The court ruled Huppert must pay 5,000 shekels (£1,200) a month for each of his two children until they turn 18. It was not immediately clear whether Huppert has made any payments to date, or whether he must pay the entire sum in advance in order to lift the stay-of-exit order.

It appears the year 9999 was arbitrarily set because it was the highest possible date allowed by the online system. The Guardian has contacted Huppert for more information.

Huppert’s former spouse, an Israeli national, moved back to the country in 2011, when their children were aged three months and five years old. He followed in 2012, and says he has not been able to leave for any reason, including work – in the eight years since the court ruling.

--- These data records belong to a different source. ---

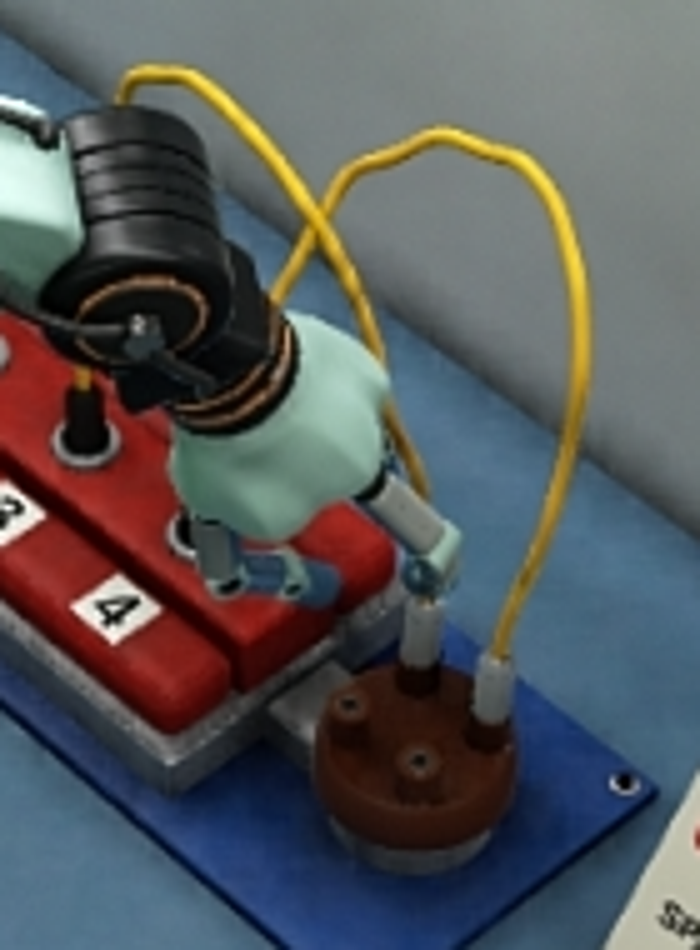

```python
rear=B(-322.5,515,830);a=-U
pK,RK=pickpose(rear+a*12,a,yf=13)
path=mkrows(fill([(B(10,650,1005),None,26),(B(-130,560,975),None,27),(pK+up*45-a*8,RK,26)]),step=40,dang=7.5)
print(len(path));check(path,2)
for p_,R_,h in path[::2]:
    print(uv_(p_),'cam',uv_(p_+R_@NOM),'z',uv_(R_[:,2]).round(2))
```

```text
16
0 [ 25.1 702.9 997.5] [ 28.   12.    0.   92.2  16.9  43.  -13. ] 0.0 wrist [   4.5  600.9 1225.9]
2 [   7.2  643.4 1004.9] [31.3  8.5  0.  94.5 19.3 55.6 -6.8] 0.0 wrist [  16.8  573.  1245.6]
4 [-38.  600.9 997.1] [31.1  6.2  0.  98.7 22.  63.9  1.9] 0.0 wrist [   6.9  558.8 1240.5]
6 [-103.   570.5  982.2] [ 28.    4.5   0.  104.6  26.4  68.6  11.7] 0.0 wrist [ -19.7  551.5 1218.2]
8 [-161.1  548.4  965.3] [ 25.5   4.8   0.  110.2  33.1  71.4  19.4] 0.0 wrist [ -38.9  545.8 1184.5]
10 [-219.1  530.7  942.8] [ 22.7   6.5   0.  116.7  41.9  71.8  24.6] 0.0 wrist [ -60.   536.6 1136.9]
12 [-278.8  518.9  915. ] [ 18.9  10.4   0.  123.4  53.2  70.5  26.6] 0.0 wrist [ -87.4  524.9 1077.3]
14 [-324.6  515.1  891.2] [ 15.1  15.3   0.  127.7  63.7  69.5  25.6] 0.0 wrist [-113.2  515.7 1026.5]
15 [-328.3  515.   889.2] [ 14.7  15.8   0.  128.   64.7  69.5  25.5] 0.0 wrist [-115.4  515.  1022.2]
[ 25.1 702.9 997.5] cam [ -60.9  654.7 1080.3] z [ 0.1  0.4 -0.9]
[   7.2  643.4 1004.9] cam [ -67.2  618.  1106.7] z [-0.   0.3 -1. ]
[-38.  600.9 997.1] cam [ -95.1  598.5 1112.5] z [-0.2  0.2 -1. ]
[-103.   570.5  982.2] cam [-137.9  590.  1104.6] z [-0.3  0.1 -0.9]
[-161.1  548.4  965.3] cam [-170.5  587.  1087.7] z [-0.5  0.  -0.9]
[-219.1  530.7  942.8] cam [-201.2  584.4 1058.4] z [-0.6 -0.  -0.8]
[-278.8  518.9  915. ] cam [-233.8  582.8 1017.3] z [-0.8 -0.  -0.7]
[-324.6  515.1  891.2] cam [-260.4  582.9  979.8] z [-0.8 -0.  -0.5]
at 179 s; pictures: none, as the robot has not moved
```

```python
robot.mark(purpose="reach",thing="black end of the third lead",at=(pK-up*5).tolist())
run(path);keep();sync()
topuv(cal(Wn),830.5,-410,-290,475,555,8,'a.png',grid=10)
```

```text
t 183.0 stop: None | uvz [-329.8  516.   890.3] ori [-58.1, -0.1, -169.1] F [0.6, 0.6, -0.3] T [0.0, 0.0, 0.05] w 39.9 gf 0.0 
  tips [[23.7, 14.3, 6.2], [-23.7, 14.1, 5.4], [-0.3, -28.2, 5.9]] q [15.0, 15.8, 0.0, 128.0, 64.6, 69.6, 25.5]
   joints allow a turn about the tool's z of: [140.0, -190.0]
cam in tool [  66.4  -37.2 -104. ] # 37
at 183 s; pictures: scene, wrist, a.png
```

“Since 2013, I am locked in Israel,” Huppert told news.com.au, adding that he was one of many foreign nationals “persecuted by the Israeli ‘justice’ system only because they were married to Israeli women” and that he was speaking out “to help others who may suffer this literally life-threatening experience”.

Israeli family law has been frequently criticized for discriminating against women. In 2018, the finance ministry found that 43% of divorced fathers refused to pay any child support to their ex-spouse, and single mothers who rely on the state for funds because the fathers of their children do not pay were hit by funding cuts this summer thanks to budget disputes.

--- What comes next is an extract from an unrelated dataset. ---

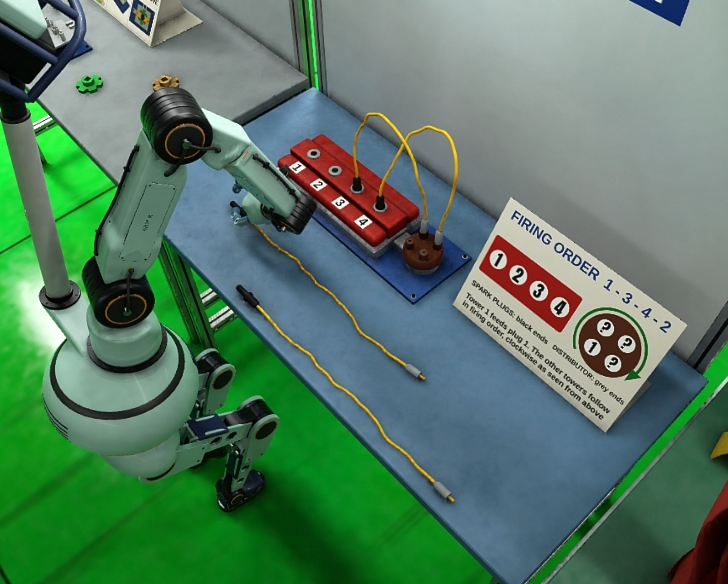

A 2017 supreme court ruling, however, decided that fathers should no longer be solely responsible for alimony, particularly in cases where their ex-wives earn more money than they do.

“Truth be told, the core of family law in Israel – the laws of marriage and divorce – are characterized by a lack of equality between men and women,” Judge Noam Solberg said at the time. “Despite this, there is no justification for unequal division of child support payments.”

In its travel advice for Israel, the US state department includes a warning to citizens that Israel’s civil and religious courts “actively exercise their authority to bar certain individuals, including non-residents, from leaving the country until debts or other legal claims against them are resolved”.